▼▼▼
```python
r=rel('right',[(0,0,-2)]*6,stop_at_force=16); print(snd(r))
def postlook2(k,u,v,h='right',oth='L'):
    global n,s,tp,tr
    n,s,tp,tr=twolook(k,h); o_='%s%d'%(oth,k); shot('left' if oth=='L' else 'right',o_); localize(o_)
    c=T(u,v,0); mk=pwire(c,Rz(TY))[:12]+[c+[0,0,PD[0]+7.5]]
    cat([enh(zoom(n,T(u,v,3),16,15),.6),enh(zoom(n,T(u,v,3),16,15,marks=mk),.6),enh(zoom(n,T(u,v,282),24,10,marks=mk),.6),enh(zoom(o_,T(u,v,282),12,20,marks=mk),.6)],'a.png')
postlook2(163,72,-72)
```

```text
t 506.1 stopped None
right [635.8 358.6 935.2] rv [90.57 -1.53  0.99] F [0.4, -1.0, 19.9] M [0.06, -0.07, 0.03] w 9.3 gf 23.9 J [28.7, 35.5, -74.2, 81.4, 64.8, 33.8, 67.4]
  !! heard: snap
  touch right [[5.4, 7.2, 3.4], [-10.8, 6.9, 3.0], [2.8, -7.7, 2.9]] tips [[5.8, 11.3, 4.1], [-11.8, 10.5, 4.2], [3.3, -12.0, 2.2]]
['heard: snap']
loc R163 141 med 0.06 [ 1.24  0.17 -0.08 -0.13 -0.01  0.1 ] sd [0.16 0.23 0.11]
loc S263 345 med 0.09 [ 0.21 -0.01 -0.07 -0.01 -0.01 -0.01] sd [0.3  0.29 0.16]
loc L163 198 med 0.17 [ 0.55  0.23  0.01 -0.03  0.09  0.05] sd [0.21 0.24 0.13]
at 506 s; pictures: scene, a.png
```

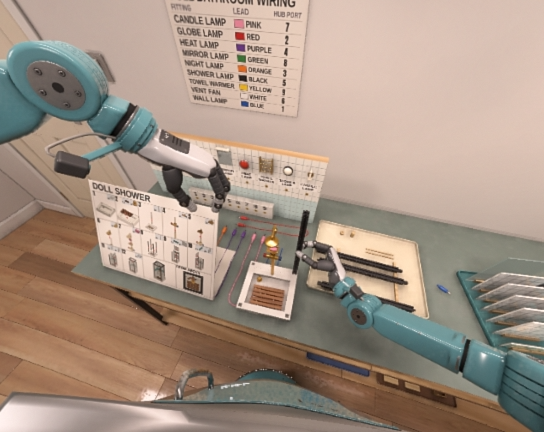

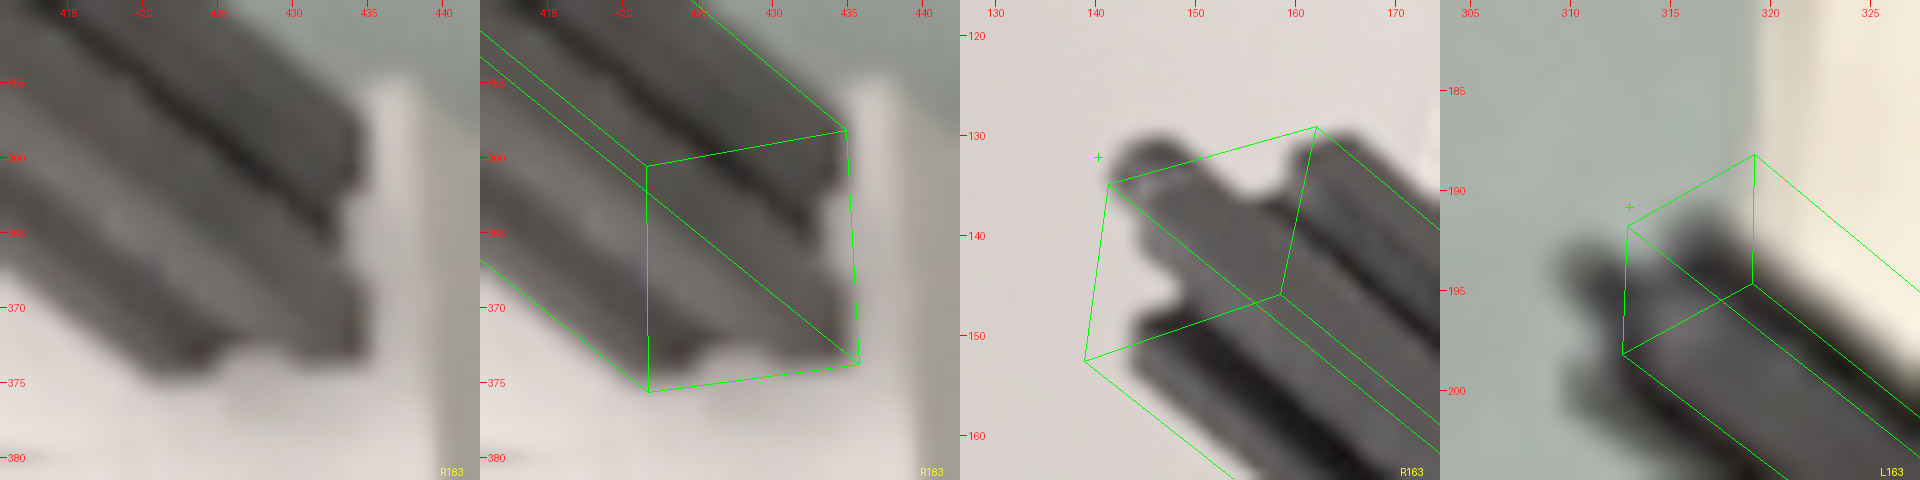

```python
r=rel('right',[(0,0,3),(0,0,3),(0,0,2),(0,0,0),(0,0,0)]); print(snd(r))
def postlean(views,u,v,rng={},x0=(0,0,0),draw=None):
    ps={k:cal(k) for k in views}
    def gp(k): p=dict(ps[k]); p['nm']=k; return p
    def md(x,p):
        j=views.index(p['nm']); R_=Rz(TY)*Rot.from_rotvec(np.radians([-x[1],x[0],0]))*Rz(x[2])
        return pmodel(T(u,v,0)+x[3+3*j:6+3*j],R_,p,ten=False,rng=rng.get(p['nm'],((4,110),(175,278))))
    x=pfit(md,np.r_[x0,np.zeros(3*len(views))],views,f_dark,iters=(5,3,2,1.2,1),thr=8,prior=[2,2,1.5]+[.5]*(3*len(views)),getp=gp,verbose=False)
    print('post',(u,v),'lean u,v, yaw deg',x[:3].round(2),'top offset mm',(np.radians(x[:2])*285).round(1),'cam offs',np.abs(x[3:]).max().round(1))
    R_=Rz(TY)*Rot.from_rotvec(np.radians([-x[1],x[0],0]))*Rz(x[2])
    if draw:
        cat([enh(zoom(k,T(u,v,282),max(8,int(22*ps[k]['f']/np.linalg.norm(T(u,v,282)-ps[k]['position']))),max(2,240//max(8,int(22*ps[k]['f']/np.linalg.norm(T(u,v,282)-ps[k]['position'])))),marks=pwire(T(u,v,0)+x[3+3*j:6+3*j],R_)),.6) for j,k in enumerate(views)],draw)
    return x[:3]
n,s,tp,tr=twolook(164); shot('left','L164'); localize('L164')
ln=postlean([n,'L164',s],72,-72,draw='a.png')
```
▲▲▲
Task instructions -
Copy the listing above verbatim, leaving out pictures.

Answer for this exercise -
```python
r=rel('right',[(0,0,-2)]*6,stop_at_force=16); print(snd(r))
def postlook2(k,u,v,h='right',oth='L'):
    global n,s,tp,tr
    n,s,tp,tr=twolook(k,h); o_='%s%d'%(oth,k); shot('left' if oth=='L' else 'right',o_); localize(o_)
    c=T(u,v,0); mk=pwire(c,Rz(TY))[:12]+[c+[0,0,PD[0]+7.5]]
    cat([enh(zoom(n,T(u,v,3),16,15),.6),enh(zoom(n,T(u,v,3),16,15,marks=mk),.6),enh(zoom(n,T(u,v,282),24,10,marks=mk),.6),enh(zoom(o_,T(u,v,282),12,20,marks=mk),.6)],'a.png')
postlook2(163,72,-72)
```

```text
t 506.1 stopped None
right [635.8 358.6 935.2] rv [90.57 -1.53  0.99] F [0.4, -1.0, 19.9] M [0.06, -0.07, 0.03] w 9.3 gf 23.9 J [28.7, 35.5, -74.2, 81.4, 64.8, 33.8, 67.4]
  !! heard: snap
  touch right [[5.4, 7.2, 3.4], [-10.8, 6.9, 3.0], [2.8, -7.7, 2.9]] tips [[5.8, 11.3, 4.1], [-11.8, 10.5, 4.2], [3.3, -12.0, 2.2]]
['heard: snap']
loc R163 141 med 0.06 [ 1.24  0.17 -0.08 -0.13 -0.01  0.1 ] sd [0.16 0.23 0.11]
loc S263 345 med 0.09 [ 0.21 -0.01 -0.07 -0.01 -0.01 -0.01] sd [0.3  0.29 0.16]
loc L163 198 med 0.17 [ 0.55  0.23  0.01 -0.03  0.09  0.05] sd [0.21 0.24 0.13]
at 506 s; pictures: scene, a.png
```



```python
r=rel('right',[(0,0,3),(0,0,3),(0,0,2),(0,0,0),(0,0,0)]); print(snd(r))
def postlean(views,u,v,rng={},x0=(0,0,0),draw=None):
    ps={k:cal(k) for k in views}
    def gp(k): p=dict(ps[k]); p['nm']=k; return p
    def md(x,p):
        j=views.index(p['nm']); R_=Rz(TY)*Rot.from_rotvec(np.radians([-x[1],x[0],0]))*Rz(x[2])
        return pmodel(T(u,v,0)+x[3+3*j:6+3*j],R_,p,ten=False,rng=rng.get(p['nm'],((4,110),(175,278))))
    x=pfit(md,np.r_[x0,np.zeros(3*len(views))],views,f_dark,iters=(5,3,2,1.2,1),thr=8,prior=[2,2,1.5]+[.5]*(3*len(views)),getp=gp,verbose=False)
    print('post',(u,v),'lean u,v, yaw deg',x[:3].round(2),'top offset mm',(np.radians(x[:2])*285).round(1),'cam offs',np.abs(x[3:]).max().round(1))
    R_=Rz(TY)*Rot.from_rotvec(np.radians([-x[1],x[0],0]))*Rz(x[2])
    if draw:
        cat([enh(zoom(k,T(u,v,282),max(8,int(22*ps[k]['f']/np.linalg.norm(T(u,v,282)-ps[k]['position']))),max(2,240//max(8,int(22*ps[k]['f']/np.linalg.norm(T(u,v,282)-ps[k]['position'])))),marks=pwire(T(u,v,0)+x[3+3*j:6+3*j],R_)),.6) for j,k in enumerate(views)],draw)
    return x[:3]
n,s,tp,tr=twolook(164); shot('left','L164'); localize('L164')
ln=postlean([n,'L164',s],72,-72,draw='a.png')
```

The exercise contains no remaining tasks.